Best Government Bond Mutual Funds to Invest in August 2024

Mutual fund advisors recommend public debt funds to “aggressive” or “sophisticated” debt investors, as they believe that government bond funds are likely to offer superior returns in the coming months. This is based on the assumption that Reserve Bank of India It could start cutting interest rates in the second half of 2024. They say government debt funds have the potential to deliver double-digit returns in a downturn. interest rate script.

If you want to benefit from a likely drop in interest rates, you can take a closer look at government bonds. mutual fundsHowever, be careful: government bond funds are risky and extremely sensitive to changes or potential changes in the interest rate scenario. Therefore, these schemes are recommended only to informed investors who are willing to take risks and have a long-term investment horizon.

Read also | Best Corporate Bond Mutual Funds to Invest in August 2024

Government bond funds are not recommended for regular investors because they are risky and volatile.

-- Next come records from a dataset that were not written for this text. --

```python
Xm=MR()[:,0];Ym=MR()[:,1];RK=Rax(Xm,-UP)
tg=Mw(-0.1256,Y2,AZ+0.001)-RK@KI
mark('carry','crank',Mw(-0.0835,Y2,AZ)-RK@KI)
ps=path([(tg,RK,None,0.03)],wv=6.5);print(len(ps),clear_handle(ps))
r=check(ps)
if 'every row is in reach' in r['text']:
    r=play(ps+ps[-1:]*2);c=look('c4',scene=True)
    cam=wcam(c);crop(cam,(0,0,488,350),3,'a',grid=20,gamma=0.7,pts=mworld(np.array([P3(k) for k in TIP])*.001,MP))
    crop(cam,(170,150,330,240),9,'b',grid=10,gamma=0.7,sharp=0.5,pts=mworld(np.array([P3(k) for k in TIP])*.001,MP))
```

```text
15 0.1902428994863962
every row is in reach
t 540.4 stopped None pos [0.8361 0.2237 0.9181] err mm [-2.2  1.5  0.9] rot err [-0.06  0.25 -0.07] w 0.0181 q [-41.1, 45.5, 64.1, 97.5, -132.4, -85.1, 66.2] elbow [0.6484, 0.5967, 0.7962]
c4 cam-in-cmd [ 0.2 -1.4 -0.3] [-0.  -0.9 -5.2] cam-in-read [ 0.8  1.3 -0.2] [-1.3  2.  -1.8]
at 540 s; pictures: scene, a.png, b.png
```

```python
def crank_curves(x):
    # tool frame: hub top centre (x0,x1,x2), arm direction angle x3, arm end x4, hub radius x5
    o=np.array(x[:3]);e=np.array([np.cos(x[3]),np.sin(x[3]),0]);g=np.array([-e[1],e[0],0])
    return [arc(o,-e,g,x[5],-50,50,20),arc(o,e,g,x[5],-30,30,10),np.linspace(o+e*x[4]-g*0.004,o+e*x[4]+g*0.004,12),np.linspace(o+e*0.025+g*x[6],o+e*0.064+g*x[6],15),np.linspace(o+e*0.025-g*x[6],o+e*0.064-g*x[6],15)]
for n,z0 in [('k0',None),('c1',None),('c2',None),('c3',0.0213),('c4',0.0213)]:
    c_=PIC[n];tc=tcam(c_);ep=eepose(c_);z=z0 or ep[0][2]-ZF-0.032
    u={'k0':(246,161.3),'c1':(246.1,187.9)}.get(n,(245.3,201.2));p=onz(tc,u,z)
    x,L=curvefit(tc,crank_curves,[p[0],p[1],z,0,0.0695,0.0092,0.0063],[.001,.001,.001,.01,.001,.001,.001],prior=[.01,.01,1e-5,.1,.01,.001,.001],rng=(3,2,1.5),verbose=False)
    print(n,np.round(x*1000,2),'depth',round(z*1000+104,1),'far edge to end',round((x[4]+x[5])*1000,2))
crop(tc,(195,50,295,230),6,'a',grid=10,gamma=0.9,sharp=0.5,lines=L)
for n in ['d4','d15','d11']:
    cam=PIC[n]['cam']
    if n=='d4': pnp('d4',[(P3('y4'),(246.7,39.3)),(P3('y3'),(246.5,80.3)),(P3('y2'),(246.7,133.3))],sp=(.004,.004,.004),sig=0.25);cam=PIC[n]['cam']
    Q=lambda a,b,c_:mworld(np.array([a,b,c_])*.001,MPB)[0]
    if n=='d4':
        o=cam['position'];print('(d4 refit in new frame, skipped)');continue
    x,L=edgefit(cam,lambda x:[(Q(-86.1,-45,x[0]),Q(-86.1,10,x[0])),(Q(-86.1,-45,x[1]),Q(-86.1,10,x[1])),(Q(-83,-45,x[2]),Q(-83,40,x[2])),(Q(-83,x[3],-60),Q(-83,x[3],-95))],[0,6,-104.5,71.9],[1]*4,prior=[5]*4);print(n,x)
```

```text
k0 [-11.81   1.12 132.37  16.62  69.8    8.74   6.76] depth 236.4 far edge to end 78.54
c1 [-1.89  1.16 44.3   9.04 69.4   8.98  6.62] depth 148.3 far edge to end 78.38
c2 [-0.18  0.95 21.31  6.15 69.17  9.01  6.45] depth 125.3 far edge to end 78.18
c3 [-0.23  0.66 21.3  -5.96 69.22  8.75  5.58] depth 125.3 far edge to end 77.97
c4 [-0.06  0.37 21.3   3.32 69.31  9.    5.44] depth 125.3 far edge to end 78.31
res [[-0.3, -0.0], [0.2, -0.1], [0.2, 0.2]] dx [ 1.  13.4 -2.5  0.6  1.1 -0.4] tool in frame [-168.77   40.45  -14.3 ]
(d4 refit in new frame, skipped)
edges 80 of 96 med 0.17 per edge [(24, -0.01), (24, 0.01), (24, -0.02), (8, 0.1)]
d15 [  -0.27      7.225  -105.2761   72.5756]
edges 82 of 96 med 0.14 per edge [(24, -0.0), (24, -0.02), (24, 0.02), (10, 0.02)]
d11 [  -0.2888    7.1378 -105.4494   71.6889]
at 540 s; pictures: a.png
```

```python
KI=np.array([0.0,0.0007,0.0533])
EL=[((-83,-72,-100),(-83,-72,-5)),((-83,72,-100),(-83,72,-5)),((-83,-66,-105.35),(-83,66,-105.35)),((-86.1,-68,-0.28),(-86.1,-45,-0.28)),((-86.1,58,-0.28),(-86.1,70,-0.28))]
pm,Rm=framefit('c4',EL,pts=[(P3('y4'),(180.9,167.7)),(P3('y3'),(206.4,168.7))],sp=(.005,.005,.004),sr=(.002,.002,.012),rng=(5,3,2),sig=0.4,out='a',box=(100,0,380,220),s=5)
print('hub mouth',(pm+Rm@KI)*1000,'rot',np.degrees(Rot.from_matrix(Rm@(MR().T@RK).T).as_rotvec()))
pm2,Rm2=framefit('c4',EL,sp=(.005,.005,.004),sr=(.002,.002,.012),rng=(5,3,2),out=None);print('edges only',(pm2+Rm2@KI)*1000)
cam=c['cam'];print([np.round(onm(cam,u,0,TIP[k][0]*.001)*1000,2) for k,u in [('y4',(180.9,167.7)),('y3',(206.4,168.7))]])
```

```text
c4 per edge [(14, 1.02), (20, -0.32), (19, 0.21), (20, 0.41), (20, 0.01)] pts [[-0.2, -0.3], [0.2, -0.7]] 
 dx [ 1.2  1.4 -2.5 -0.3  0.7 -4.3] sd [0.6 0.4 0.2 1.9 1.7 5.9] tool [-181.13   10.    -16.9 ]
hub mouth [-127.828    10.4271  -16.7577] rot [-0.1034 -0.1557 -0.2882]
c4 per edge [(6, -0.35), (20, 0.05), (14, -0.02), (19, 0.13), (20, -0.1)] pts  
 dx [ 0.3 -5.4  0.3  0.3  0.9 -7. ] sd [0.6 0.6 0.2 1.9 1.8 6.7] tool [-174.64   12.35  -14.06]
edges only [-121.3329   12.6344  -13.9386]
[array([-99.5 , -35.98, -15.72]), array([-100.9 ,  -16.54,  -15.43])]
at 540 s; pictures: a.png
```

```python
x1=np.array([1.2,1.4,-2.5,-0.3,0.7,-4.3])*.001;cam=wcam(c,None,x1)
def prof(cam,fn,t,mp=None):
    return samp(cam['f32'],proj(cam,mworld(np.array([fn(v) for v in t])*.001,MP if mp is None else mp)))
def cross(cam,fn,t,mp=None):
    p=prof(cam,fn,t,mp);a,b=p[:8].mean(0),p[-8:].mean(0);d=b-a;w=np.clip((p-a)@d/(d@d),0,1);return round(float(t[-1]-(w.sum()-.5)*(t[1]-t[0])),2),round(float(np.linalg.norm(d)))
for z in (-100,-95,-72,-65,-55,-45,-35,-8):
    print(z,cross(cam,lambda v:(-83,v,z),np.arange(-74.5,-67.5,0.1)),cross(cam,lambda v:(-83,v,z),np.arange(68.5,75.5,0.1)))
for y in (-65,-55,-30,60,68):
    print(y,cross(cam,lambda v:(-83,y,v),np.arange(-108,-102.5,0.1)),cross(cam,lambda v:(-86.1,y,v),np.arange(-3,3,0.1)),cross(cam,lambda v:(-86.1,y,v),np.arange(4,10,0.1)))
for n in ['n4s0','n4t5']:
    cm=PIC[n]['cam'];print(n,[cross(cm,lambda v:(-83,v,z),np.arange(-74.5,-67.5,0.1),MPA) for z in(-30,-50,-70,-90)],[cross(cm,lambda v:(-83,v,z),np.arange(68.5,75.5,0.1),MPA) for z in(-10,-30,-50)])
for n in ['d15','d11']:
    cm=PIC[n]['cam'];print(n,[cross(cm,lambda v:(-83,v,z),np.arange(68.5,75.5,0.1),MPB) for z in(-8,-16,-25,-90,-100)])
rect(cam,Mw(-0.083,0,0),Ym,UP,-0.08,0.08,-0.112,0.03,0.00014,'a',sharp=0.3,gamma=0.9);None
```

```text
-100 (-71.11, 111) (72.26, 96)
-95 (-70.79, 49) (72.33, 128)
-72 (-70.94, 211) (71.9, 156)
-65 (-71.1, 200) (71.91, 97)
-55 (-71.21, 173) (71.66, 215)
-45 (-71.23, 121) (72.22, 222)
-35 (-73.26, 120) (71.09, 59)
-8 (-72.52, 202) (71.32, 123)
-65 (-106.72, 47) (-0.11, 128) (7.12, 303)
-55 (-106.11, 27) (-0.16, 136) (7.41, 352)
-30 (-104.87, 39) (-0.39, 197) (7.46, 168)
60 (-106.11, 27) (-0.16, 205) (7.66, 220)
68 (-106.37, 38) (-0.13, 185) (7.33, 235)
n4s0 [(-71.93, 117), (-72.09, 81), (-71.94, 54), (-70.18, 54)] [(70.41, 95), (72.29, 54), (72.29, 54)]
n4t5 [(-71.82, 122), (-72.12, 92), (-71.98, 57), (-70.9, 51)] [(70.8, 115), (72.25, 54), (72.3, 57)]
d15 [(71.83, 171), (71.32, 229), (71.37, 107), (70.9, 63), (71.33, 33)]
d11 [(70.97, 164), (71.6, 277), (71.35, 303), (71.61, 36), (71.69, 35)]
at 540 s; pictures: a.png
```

Government bond funds suffer the most when interest rates rise. Bond prices and yields move in opposite directions. When interest rates rise, bond prices fall. This drags down the net asset values ​​of the schemes.

Government debt funds are debt mutual funds that invest in government securities or G-secs. As per Sebi norms, these schemes are required to invest 80% of their capital in government securities. As you can see, these schemes either invest in government securities or lend money to the government. Therefore, they do not have any credit risk or face any default. However, they are extremely sensitive to changes in interest rates.

These factors make investing in government bond funds extremely complicated. It is necessary to be well informed about changes in interest rates in the economy. For example, interest rates are supposed to rise within a few months and interest rate cycles typically last a few years. As mentioned before, this will have a negative impact on government bond funds.Read also | Pharmaceutical and healthcare mutual funds dominate last week’s performance chart, delivering returns of over 10%Does that mean you should not invest in these schemes? Not really. But you should invest only if you have time to wait for the interest rate cycle to turn. This will help investors benefit from low interest rates. These schemes have the potential to offer double-digit returns when rates start falling or in anticipation of interest rate falls.

Below are our recommended loan schemes. Nippon India Gilt Equity Fund has been in the fourth quartile for the last one month. The scheme had been in the third quartile earlier. Aditya Birla Sun Life Government Securities Fund has been in the third quartile for the last four months. Bandhan Government Securities Fund has been in the second quartile for the last five months. Follow our monthly updates to track your investments.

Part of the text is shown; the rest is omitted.